Au tout début, il ne s’agissait pas encore d’engagement au sens où nous l’entendons communément. Mais j’aidais mes amis restés sur place comme je le pouvais, en communiquant via les réseaux sociaux par exemple. Puis j’ai commencé à m’engager un peu plus sérieusement, en soutenant quelques artistes locaux. Mais c’est en rencontrant Noura Joumblatt qui a créé l’association Kayany au Liban que j’ai eu le déclic. Elle avait, avec quelques amis, lancé cette association au moyen d’une vente aux enchères d’œuvres d’artistes du Moyen-Orient.

Quel est l’objectif de la vente organisée chez FauveParis ?

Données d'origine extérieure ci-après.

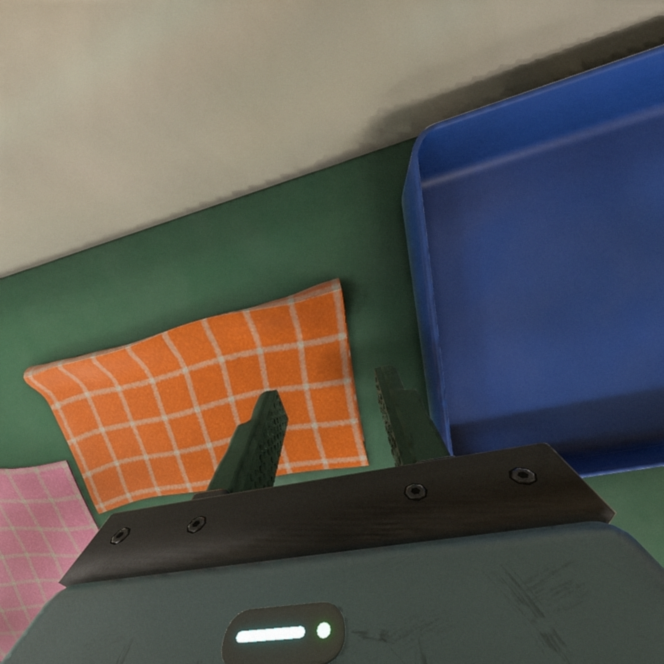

L’intégralité du produit de cette vente est destiné à financer les frais de scolarité des élèves accueillis dans les écoles créées par Kayany au sein des camps de réfugiés syiens dans la plaine de la Beeka au Liban. Songez qu’il y a aujourd’hui 450 000 enfants non scolarisés qui vivent dans ces campements de fortune. Le désœuvrement, l’insalubrité, la menace Daech… leur sort relève aussi de notre responsabilité.

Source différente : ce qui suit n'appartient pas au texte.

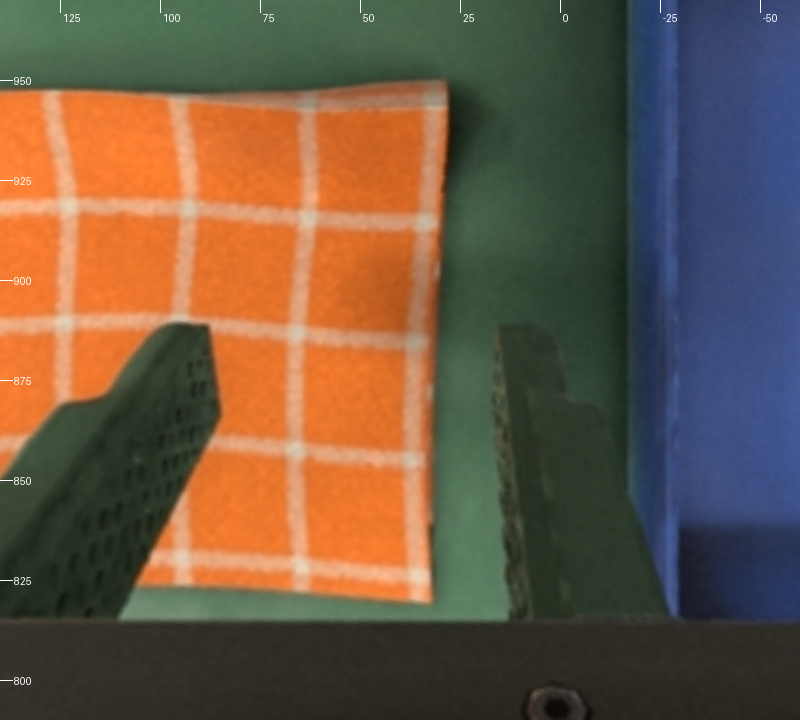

S’agira-t-il de la première école du genre ?
Il en existe cinq à ce jour, mixtes, plus une pour jeune fille créée par la jeune Prix Nobel de la Paix pakistanaise Malala. La scolarité d’un enfant coûte environ 600 dollars par an. Au-delà des seuls cours, l’école que Teach for hope / Syria – L’école de l’espoir / Syrie va participer à financer permettra aux enfants de disposer d’un point d’eau, de vrais repas, de deux uniformes, de chaussures et d’un sac de classe. Même si les musulmans sont majoritaires dans les camps, nous tenions à ce que les leçons soient dispensées dans des classes entièrement laïques. En scolarisant ces enfants ne serait-ce que quelques heures par jour, nous les aidons à atteindre un niveau qui peut leur permettre d’intégrer des écoles libanaises.

Quels bénéfices tirons-nous concrètement en France d’un engagement comme le vôtre ?

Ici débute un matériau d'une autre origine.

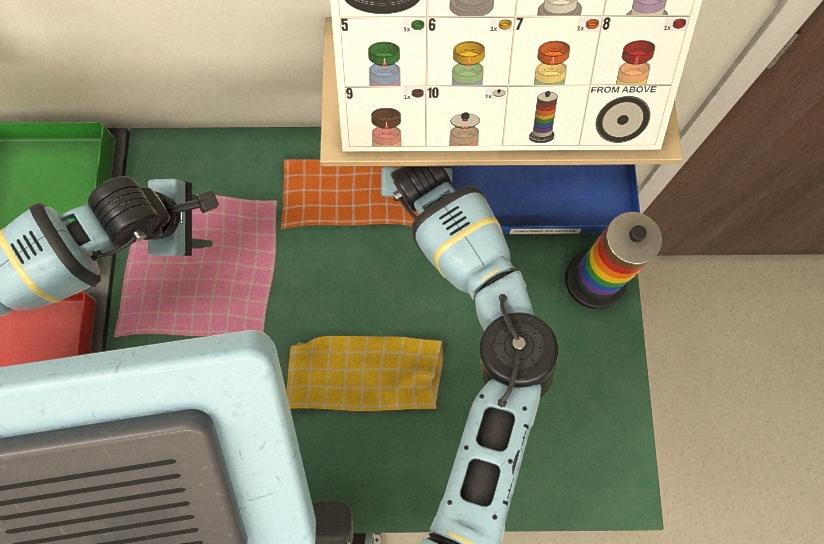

Nous sommes tous légitimes à agir car ces drames se déroulent à quelques heures de vol de chez nous. Certes ma démarche est personnelle. Mais si nous n’agissons pas aujourd’hui, que deviendront ces enfants demain ?
Des soldats enrôlés de force par l’État Islamique, des djihadistes ennemis de l’Occident, des migrants rançonnés qui finiront par échouer sur nos côtes ? L’histoire des réfugiés palestiniens au Liban ou en Jordanie nous a montré que le provisoire tend toujours à durer, malgré toutes les bonnes volontés. Aujourd’hui, le Liban et la Jordanie sont asphyxiés et l’Égypte du maréchal Sissi a fermé ses frontières. Même la Turquie d’Erdogan, pourtant rétive à l’idée de devenir une nouvelle terre d’accueil à grande échelle, s’apprête à construire des camps capables de recevoir 70 000 personnes !

En somme : « ouvrez des écoles, vous fermerez des prisons » comme l’écrivait Victor Hugo !
Exactement, mais c’est aussi une histoire d’amitié et de sincérité. À mon échelle, je rends un peu de ce que ces personnes si dignes et cultivées m’ont donné jadis.